Em contraponto aos governos que pediram contenção, o presidente argentino Javier Milei elogiou a remoção de Nicolás Maduro do poder. O comunicado oficial qualificou o líder venezuelano como “inimigo da liberdade” e comparou a situação atual à de Cuba na década de 1960.

Milei relembrou que Cuba sofre embargo norte-americano há mais de seis décadas, medida condenada pela maioria dos países por ferir o direito internacional. Ainda assim, o presidente argentino classificou a captura de Maduro como passo decisivo para restabelecer liberdades no continente, demonstrando alinhamento com a estratégia de Washington.

Bolívia fala em narcoestado e apoia transição pós-ataque dos Estados Unidos à Venezuela

Por meio do Ministério de Relações Internacionais, o governo boliviano manifestou apoio “firme e imediato” ao povo venezuelano. O texto fala em “recuperação de sua democracia” e considera imprescindível iniciar uma transição que desmonte um suposto “narcoestado”, elimine mecanismos de repressão e corrupção e restabeleça a legitimidade institucional conforme a vontade popular.

Assim, La Paz se mostra favorável a mudanças profundas no sistema político venezuelano, embora não tenha celebrado expressamente a ação militar. A nota sinaliza preferência por reformas internas que levem a eleições consideradas legítimas pelos atores regionais.

Antecedentes: intervenções anteriores dos EUA na América Latina

A última invasão direta de Washington a um país latino-americano havia ocorrido em 1989, no Panamá. Na ocasião, Manuel Noriega foi capturado sob acusação de narcotráfico, e a operação resultou em centenas de vítimas civis. O paralelo com o episódio venezuelano reforça temores de que o padrão se repita.

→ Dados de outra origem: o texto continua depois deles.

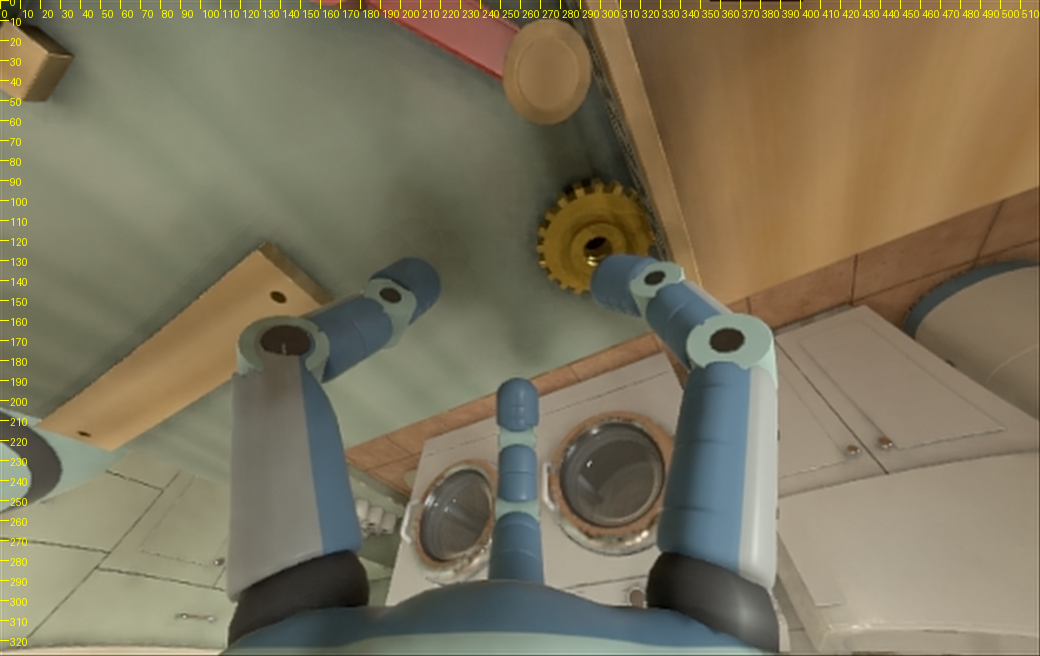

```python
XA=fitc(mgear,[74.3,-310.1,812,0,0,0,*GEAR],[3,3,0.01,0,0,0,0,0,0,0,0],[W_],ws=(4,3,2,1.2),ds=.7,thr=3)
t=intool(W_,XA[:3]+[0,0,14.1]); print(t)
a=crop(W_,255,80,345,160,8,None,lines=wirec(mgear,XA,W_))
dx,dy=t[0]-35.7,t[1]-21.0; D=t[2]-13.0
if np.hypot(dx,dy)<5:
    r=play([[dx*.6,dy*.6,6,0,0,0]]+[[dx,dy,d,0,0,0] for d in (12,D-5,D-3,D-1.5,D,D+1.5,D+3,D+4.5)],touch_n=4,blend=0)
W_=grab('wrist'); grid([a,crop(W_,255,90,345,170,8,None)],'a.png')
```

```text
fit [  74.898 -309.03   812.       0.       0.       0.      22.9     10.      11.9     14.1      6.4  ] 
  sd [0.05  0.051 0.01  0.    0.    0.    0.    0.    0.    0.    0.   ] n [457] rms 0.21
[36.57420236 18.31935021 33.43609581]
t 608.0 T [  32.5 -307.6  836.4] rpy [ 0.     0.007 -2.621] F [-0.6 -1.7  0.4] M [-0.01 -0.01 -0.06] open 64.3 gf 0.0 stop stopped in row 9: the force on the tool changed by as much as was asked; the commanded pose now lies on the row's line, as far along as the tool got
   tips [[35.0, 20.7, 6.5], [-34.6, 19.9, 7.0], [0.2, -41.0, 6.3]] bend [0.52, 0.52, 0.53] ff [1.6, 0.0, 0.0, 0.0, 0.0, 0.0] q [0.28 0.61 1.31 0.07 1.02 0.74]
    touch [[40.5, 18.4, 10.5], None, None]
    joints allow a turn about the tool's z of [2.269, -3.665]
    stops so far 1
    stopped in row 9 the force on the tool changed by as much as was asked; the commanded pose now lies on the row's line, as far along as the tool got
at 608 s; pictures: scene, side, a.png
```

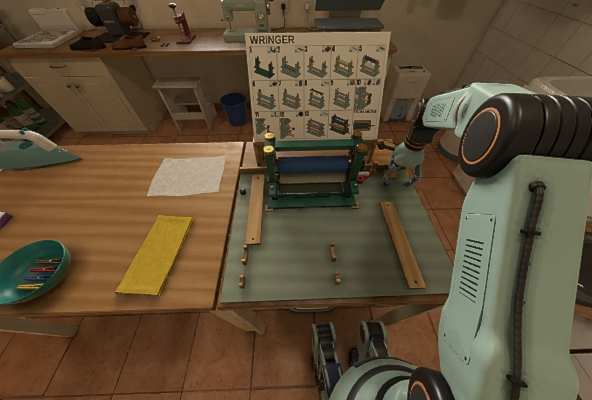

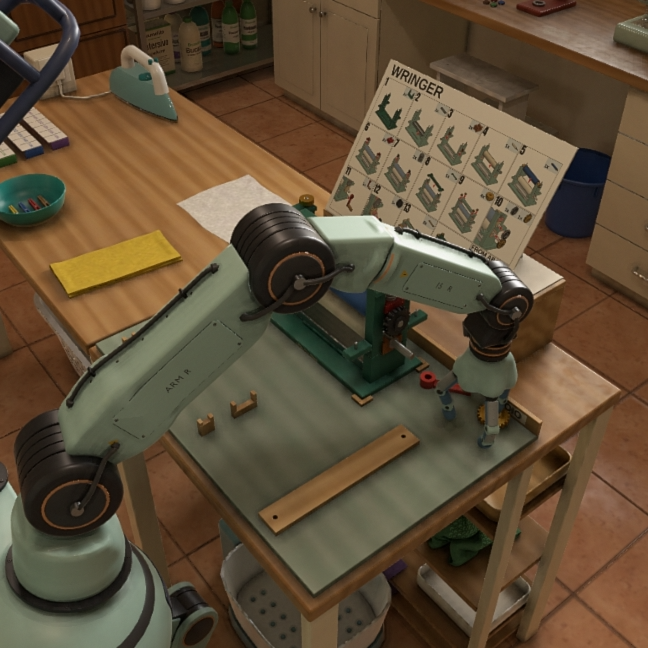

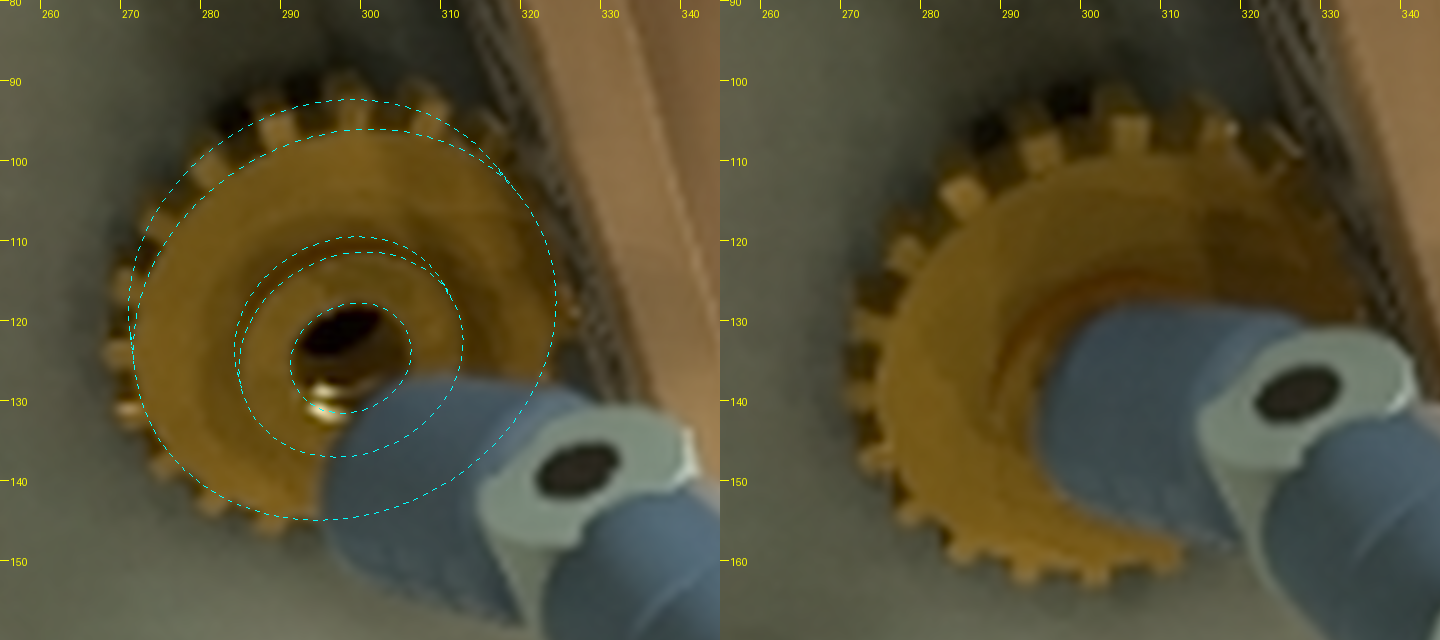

Durante o governo anterior em Washington, chegou-se a oferecer recompensa de US$ 50 milhões por informações que levassem à prisão de Maduro. Esse patamar de incentivo evidencia a prioridade conferida pelos Estados Unidos ao caso venezuelano, mesmo antes da ofensiva atual.

Possíveis impactos regionais do ataque dos Estados Unidos à Venezuela

A reação heterogênea dos países latino-americanos expõe linhas de fratura ideológica. Na prática, a divergência pode influenciar votações em organismos multilaterais e comprometer esforços de integração. Além disso, existe a preocupação de deslocamentos populacionais em direção a fronteiras consideradas seguras, especialmente Colômbia e Brasil, embora este último ainda não tenha divulgado nota oficial.

Economicamente, o controle das maiores reservas mundiais de petróleo permanece ponto sensível. Se a produção venezuelana ficar sob administração externa, fluxos de energia e receitas fiscais poderão ser redirecionados, alterando a correlação de forças entre exportadores da região.

Próximos passos após o ataque dos Estados Unidos à Venezuela

No terreno, medidas de proteção civil anunciadas pela Colômbia entram em vigor nas áreas fronteiriças, enquanto Chile e México buscam articular respostas em fóruns internacionais. Paralelamente, a oferta de recompensa de US$ 50 milhões, estipulada anteriormente por Washington, permanece como referência para possíveis desdobramentos judiciais envolvendo Nicolás Maduro.